“Our forecast accuracy is fine on paper, but nobody trusts the plan” is a sentence we hear in almost every demand-planning review. It is a more honest description of the problem than the accuracy metric suggests. A demand plan rarely fails in a single bad month. It drifts - cycle after cycle - until the number on the screen and the number people actually use to make decisions are two different things. By then the statistical engine is beside the point; the operating habits around it have decided the outcome.
1. The baseline is a model, not a number
When a demand planner opens the cycle to a single baseline figure with no visible assumptions behind it, every conversation that follows is an argument about opinions. A baseline that exposes its components - the statistical signal, the seasonality applied, the events layered on, the manual adjustments and who made them - turns the same conversation into a review of assumptions. The drift starts the moment the baseline becomes a black box, because a number you cannot interrogate is a number you quietly replace with your own.
The fix is not a better algorithm. It is making the baseline legible: a clear separation between the unadjusted statistical forecast and everything humans have done to it, so that the size and direction of human intervention is visible at all times.

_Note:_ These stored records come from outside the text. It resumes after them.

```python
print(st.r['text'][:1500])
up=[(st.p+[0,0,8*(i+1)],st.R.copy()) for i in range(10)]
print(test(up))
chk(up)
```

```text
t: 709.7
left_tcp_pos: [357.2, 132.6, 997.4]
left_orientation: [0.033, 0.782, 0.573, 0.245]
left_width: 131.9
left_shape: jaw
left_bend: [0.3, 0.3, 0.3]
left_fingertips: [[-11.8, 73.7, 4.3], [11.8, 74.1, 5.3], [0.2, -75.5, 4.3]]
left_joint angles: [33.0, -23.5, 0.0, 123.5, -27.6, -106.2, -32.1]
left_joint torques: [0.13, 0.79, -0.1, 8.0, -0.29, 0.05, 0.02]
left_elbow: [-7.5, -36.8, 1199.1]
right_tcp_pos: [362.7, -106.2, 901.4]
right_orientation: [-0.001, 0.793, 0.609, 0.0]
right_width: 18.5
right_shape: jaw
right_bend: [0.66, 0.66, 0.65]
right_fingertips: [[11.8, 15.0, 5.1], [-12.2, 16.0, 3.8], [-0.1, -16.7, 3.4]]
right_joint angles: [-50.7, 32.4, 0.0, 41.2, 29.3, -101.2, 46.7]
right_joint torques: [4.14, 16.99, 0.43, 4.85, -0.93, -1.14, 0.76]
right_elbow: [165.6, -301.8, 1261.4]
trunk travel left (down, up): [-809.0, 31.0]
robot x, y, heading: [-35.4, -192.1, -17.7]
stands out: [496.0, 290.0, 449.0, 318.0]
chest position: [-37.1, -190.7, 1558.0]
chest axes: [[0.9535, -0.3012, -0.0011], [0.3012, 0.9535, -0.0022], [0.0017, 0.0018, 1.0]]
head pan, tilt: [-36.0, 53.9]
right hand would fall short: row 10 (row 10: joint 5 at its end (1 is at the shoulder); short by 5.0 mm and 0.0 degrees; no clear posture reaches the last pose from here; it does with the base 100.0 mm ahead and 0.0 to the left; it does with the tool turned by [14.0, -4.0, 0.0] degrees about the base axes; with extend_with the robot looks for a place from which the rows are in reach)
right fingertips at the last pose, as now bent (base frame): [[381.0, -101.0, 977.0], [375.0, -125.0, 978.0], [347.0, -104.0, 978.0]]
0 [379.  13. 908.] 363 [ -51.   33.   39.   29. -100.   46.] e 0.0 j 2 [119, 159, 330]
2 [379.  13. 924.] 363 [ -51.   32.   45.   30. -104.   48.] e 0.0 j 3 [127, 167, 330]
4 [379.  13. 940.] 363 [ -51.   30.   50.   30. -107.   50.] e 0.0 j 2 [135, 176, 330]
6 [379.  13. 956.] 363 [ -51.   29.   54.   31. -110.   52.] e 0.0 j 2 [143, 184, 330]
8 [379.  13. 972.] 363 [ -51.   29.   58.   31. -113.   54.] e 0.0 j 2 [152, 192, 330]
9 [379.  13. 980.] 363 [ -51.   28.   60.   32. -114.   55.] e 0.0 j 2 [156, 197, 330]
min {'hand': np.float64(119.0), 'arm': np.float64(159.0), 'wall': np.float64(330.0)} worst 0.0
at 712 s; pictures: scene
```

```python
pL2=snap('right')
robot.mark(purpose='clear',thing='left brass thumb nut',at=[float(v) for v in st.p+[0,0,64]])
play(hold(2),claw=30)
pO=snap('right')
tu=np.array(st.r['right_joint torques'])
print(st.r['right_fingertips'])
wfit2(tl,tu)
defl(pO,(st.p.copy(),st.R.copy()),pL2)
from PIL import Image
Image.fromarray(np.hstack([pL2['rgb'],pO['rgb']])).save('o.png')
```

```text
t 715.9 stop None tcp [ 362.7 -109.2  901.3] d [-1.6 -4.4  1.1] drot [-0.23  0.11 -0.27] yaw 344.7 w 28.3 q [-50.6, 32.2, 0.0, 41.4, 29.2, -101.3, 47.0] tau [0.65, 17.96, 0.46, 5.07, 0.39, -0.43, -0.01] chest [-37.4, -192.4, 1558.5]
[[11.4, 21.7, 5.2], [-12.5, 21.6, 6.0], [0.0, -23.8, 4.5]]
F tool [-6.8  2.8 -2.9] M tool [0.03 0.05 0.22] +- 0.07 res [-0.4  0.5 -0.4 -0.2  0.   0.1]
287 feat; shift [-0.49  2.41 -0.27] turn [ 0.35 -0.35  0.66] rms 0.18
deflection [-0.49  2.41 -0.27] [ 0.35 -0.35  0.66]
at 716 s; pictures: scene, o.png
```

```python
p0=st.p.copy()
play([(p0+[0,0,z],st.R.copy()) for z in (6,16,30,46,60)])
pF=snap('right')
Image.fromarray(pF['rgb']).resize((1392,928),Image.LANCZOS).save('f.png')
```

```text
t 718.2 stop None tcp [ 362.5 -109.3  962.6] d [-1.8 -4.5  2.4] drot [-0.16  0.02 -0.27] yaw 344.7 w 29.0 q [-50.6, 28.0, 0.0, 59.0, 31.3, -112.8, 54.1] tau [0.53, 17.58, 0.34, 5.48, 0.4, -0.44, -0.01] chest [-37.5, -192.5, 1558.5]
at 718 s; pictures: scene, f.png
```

2. Every override needs an owner and a reason
Overrides are not the enemy - unaccountable overrides are. In most estates we audit, a large share of manual adjustments have no recorded rationale and no named owner, and a meaningful fraction make accuracy worse than the untouched baseline would have been. Nobody knows this, because nobody measures the value an override actually added.
A demand plan stays honest when every adjustment carries two things: a reason code and a person. That single discipline lets you do the one analysis that changes behaviour - comparing forecast error with and without human intervention, by owner and by reason. Once planners can see which of their habits help and which hurt, the bad overrides quietly stop on their own.
3. Consensus is a challenge process, not a sign-off
The consensus meeting is where drift is supposed to be corrected and is most often ratified instead. When sales, marketing and supply each bring their own number and the meeting averages them into a figure everyone can live with, the plan becomes a negotiated truce rather than a best estimate. Truces are stable and usually wrong.
A consensus step earns its place only when it is set up to challenge: one baseline as the starting point, each proposed change argued against it with evidence, and disagreements resolved by assumption rather than by splitting the difference. The test of a healthy consensus process is simple - if it never moves the number, it is theatre; if it moves the number without a recorded reason, it is the drift.
4. Measure bias before you measure error
Most teams track error - MAPE, WMAPE - and stop there. Error tells you how far off you were; it does not tell you whether you are structurally optimistic or pessimistic. Bias does, and bias is what compounds. A plan that is consistently 6% high will overstock the whole network quarter after quarter, and no amount of error reduction will surface that pattern. Tracking bias by product family and by planner is the early-warning system that catches drift while it is still small enough to correct cheaply.
Where to start
- Make the baseline legible: separate the statistical signal from every human adjustment, and show the gap.
- Require a reason code and an owner on every override - then report error with and without intervention.
- Reframe consensus as a challenge against one baseline, not an average of several.
- Put bias next to error on every dashboard, split by family and by planner.
None of this requires new tooling - it is achievable inside any serious planning platform, Anaplan included, and most of it is configuration and operating discipline rather than data science. A focused engagement to instrument these four habits usually runs four to six weeks. The payoff is not a one-off accuracy gain; it is a plan that stops drifting between the cycles, which is where the trust - and the inventory - actually lives.